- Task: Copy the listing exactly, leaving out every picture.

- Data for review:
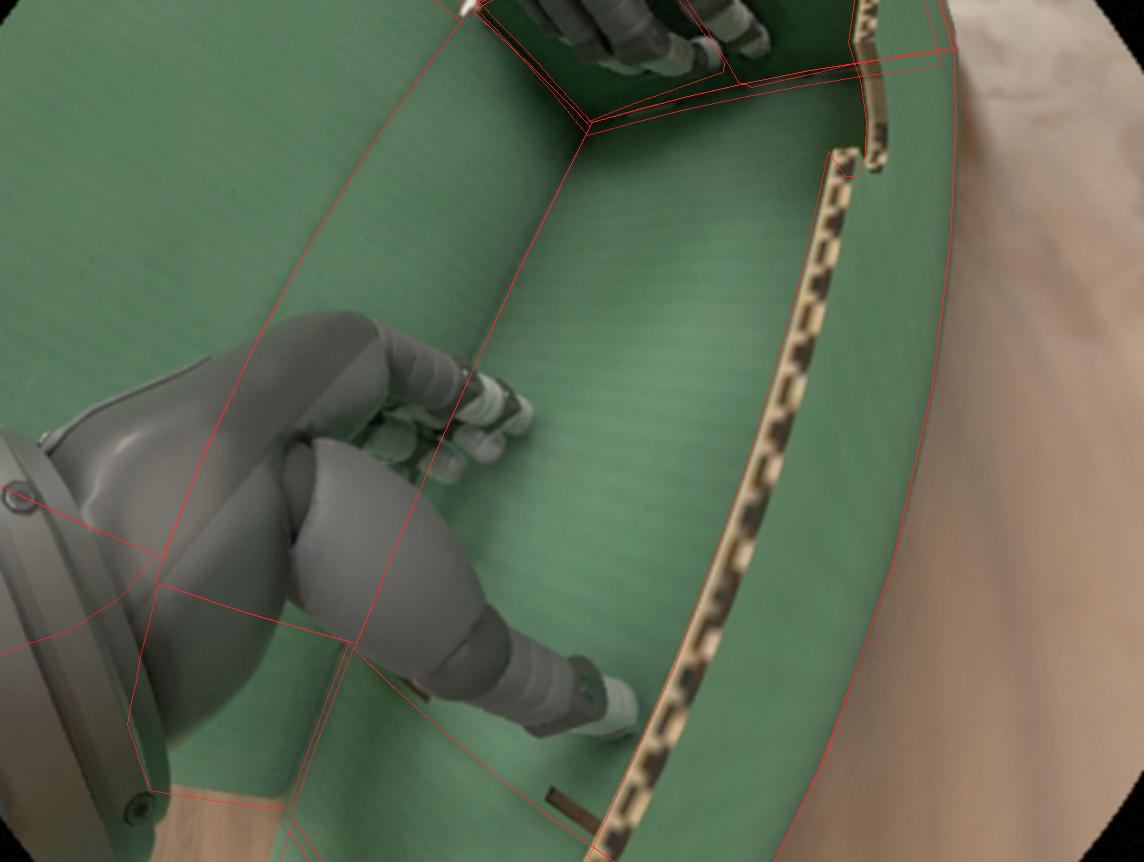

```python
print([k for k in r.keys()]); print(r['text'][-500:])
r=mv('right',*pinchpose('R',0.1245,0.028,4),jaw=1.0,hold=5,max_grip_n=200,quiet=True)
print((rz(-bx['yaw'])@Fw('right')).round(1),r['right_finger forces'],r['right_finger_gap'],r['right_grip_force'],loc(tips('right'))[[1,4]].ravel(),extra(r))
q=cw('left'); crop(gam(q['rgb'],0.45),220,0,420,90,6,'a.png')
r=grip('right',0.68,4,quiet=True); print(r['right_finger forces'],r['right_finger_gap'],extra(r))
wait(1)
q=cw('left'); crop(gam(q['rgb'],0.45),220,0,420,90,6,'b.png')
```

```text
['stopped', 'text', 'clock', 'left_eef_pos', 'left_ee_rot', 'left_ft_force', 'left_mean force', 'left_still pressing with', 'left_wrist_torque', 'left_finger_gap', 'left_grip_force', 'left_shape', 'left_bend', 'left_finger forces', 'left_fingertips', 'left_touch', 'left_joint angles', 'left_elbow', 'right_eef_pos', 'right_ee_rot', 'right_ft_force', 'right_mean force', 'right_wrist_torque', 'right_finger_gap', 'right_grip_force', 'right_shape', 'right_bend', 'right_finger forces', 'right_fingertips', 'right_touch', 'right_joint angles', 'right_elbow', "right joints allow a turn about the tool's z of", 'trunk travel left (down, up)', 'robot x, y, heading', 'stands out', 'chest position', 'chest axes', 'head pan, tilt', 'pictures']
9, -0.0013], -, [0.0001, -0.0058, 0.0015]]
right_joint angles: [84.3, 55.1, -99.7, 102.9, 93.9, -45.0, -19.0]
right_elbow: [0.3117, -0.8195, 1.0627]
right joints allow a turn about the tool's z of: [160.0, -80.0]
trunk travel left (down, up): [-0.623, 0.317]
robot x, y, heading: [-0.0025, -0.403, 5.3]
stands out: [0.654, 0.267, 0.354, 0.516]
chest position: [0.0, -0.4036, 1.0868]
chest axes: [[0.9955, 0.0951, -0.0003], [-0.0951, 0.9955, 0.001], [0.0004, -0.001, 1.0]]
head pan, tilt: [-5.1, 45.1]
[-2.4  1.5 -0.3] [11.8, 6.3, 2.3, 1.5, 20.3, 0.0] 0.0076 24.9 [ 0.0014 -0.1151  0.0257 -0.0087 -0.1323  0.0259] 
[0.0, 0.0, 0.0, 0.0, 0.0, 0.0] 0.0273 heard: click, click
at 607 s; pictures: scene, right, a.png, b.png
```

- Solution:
```python
print([k for k in r.keys()]); print(r['text'][-500:])
r=mv('right',*pinchpose('R',0.1245,0.028,4),jaw=1.0,hold=5,max_grip_n=200,quiet=True)
print((rz(-bx['yaw'])@Fw('right')).round(1),r['right_finger forces'],r['right_finger_gap'],r['right_grip_force'],loc(tips('right'))[[1,4]].ravel(),extra(r))
q=cw('left'); crop(gam(q['rgb'],0.45),220,0,420,90,6,'a.png')
r=grip('right',0.68,4,quiet=True); print(r['right_finger forces'],r['right_finger_gap'],extra(r))
wait(1)
q=cw('left'); crop(gam(q['rgb'],0.45),220,0,420,90,6,'b.png')
```

```text
['stopped', 'text', 'clock', 'left_eef_pos', 'left_ee_rot', 'left_ft_force', 'left_mean force', 'left_still pressing with', 'left_wrist_torque', 'left_finger_gap', 'left_grip_force', 'left_shape', 'left_bend', 'left_finger forces', 'left_fingertips', 'left_touch', 'left_joint angles', 'left_elbow', 'right_eef_pos', 'right_ee_rot', 'right_ft_force', 'right_mean force', 'right_wrist_torque', 'right_finger_gap', 'right_grip_force', 'right_shape', 'right_bend', 'right_finger forces', 'right_fingertips', 'right_touch', 'right_joint angles', 'right_elbow', "right joints allow a turn about the tool's z of", 'trunk travel left (down, up)', 'robot x, y, heading', 'stands out', 'chest position', 'chest axes', 'head pan, tilt', 'pictures']
9, -0.0013], -, [0.0001, -0.0058, 0.0015]]
right_joint angles: [84.3, 55.1, -99.7, 102.9, 93.9, -45.0, -19.0]
right_elbow: [0.3117, -0.8195, 1.0627]
right joints allow a turn about the tool's z of: [160.0, -80.0]
trunk travel left (down, up): [-0.623, 0.317]
robot x, y, heading: [-0.0025, -0.403, 5.3]
stands out: [0.654, 0.267, 0.354, 0.516]
chest position: [0.0, -0.4036, 1.0868]
chest axes: [[0.9955, 0.0951, -0.0003], [-0.0951, 0.9955, 0.001], [0.0004, -0.001, 1.0]]
head pan, tilt: [-5.1, 45.1]
[-2.4  1.5 -0.3] [11.8, 6.3, 2.3, 1.5, 20.3, 0.0] 0.0076 24.9 [ 0.0014 -0.1151  0.0257 -0.0087 -0.1323  0.0259] 
[0.0, 0.0, 0.0, 0.0, 0.0, 0.0] 0.0273 heard: click, click
at 607 s; pictures: scene, right, a.png, b.png
```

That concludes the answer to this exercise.